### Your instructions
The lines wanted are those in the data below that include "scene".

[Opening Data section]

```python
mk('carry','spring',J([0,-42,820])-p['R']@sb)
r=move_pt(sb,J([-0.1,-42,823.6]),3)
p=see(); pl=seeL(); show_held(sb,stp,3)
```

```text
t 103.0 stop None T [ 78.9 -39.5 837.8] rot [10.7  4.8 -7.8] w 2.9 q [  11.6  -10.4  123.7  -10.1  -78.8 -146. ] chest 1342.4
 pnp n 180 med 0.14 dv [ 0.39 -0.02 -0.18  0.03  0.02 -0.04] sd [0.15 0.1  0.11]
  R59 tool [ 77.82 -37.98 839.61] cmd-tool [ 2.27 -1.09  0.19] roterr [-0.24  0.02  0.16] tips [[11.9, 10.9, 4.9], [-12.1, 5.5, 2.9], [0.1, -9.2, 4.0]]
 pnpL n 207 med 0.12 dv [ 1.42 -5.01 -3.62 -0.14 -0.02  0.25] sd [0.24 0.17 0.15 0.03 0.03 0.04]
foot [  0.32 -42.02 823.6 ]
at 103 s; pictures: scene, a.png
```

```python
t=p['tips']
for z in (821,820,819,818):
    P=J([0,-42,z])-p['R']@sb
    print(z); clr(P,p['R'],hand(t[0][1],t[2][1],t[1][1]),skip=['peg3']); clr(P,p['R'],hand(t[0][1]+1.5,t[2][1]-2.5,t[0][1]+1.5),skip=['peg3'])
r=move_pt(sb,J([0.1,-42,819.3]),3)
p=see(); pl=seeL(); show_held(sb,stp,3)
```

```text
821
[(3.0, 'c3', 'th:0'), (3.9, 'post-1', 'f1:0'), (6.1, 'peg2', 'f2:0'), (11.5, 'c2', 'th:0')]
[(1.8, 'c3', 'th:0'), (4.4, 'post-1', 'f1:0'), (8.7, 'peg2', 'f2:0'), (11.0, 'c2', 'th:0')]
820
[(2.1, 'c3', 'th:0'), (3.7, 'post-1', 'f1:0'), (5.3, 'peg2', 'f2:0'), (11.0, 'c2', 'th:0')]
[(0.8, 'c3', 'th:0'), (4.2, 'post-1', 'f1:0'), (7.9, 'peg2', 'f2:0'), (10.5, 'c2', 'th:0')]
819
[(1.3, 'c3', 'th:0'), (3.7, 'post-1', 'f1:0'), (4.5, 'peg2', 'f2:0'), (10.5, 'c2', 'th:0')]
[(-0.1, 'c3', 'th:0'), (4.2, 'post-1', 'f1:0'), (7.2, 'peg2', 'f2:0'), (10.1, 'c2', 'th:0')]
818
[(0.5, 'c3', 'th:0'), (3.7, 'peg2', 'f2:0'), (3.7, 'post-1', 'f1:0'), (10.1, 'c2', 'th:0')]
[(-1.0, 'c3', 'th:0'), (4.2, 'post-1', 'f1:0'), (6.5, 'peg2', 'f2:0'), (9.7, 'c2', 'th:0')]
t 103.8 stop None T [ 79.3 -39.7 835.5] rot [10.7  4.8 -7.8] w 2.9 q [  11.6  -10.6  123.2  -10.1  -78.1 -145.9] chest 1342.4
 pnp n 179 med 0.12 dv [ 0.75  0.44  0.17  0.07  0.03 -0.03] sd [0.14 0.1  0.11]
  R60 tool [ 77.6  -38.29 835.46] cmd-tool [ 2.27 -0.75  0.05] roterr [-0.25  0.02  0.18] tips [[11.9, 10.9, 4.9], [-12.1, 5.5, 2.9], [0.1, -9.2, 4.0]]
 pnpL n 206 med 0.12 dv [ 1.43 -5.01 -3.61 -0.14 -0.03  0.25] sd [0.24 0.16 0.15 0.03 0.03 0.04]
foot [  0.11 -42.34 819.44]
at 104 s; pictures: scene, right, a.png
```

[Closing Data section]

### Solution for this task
at 103 s; pictures: scene, a.png
at 104 s; pictures: scene, right, a.png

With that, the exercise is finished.